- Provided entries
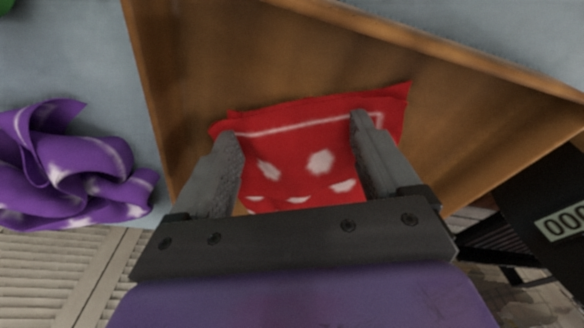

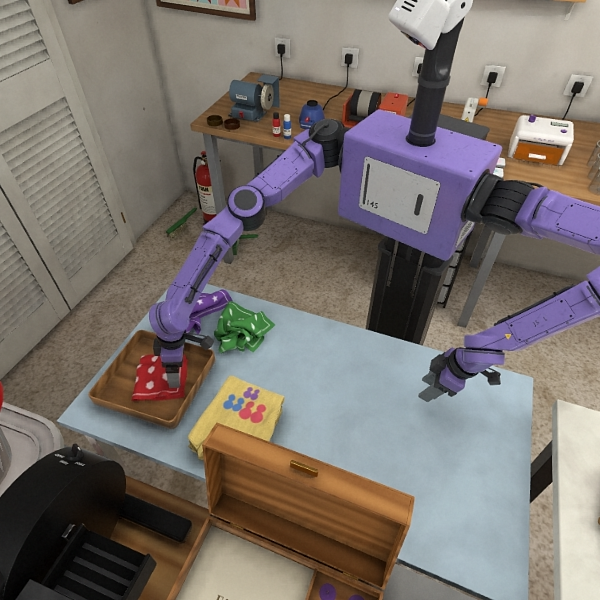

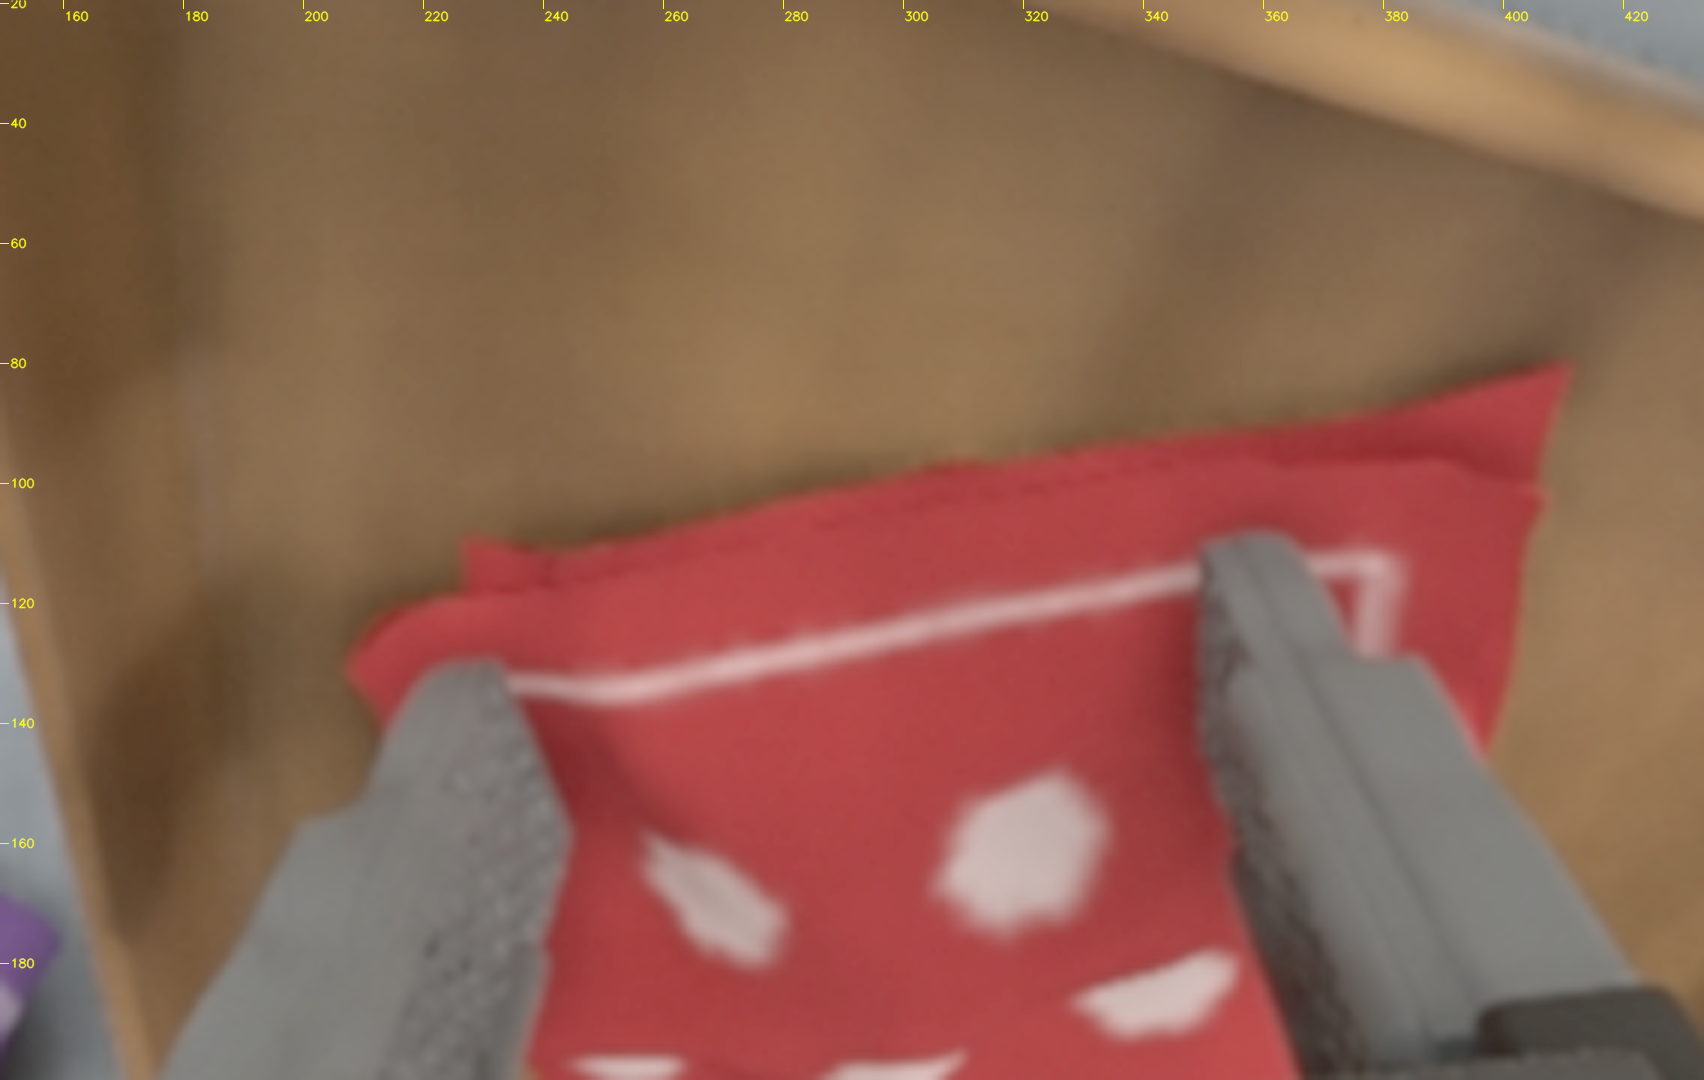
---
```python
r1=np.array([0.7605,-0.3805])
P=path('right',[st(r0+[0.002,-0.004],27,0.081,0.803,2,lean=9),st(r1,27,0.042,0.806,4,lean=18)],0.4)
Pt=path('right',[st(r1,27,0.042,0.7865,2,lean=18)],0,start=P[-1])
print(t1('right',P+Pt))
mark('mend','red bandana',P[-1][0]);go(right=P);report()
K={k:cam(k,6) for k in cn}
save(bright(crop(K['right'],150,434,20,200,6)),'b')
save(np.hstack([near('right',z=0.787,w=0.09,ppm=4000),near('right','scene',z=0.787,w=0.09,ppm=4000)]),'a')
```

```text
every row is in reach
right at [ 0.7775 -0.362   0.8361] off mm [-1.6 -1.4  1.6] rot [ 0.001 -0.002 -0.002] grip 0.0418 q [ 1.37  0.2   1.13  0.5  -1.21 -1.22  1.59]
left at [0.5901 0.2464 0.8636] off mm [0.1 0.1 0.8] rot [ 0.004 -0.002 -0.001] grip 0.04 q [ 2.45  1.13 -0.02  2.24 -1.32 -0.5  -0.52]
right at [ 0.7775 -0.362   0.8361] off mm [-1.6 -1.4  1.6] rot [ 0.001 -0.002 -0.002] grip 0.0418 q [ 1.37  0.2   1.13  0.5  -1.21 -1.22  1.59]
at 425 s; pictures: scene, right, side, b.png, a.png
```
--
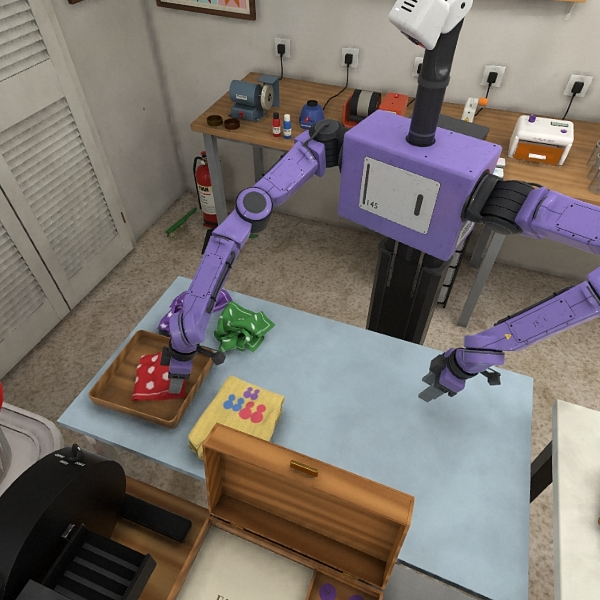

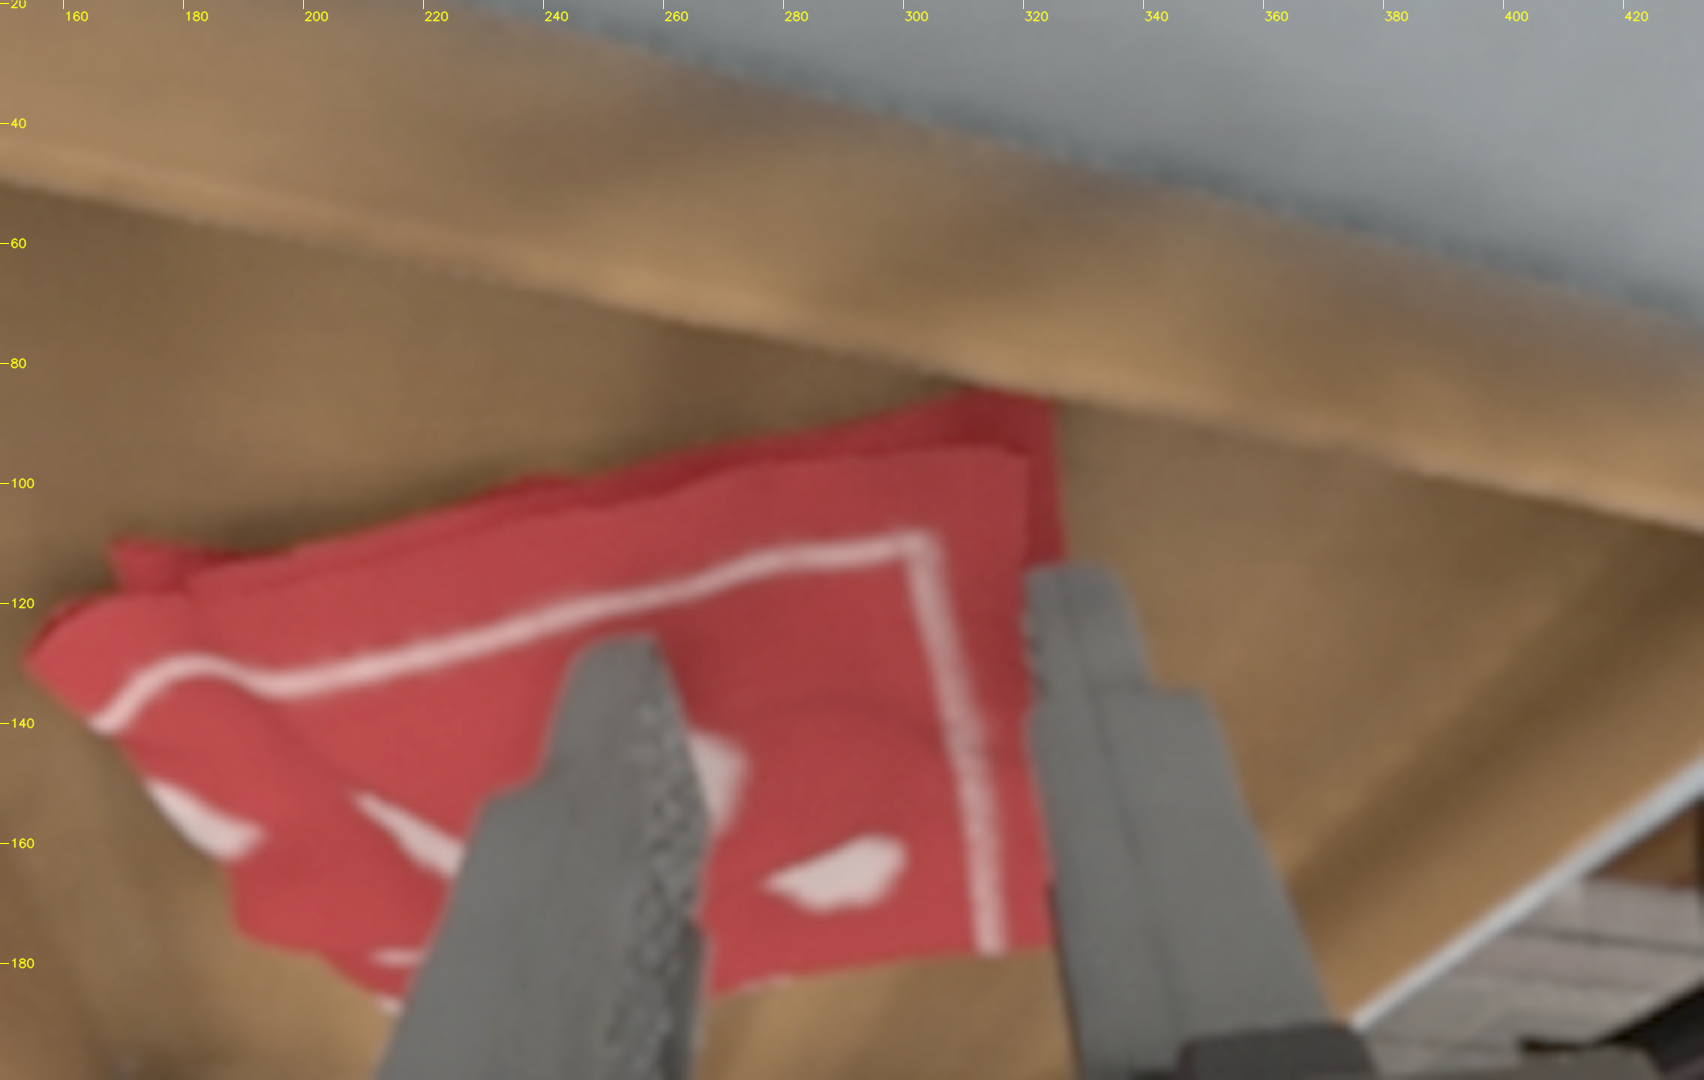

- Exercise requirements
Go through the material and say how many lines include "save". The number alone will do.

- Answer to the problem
2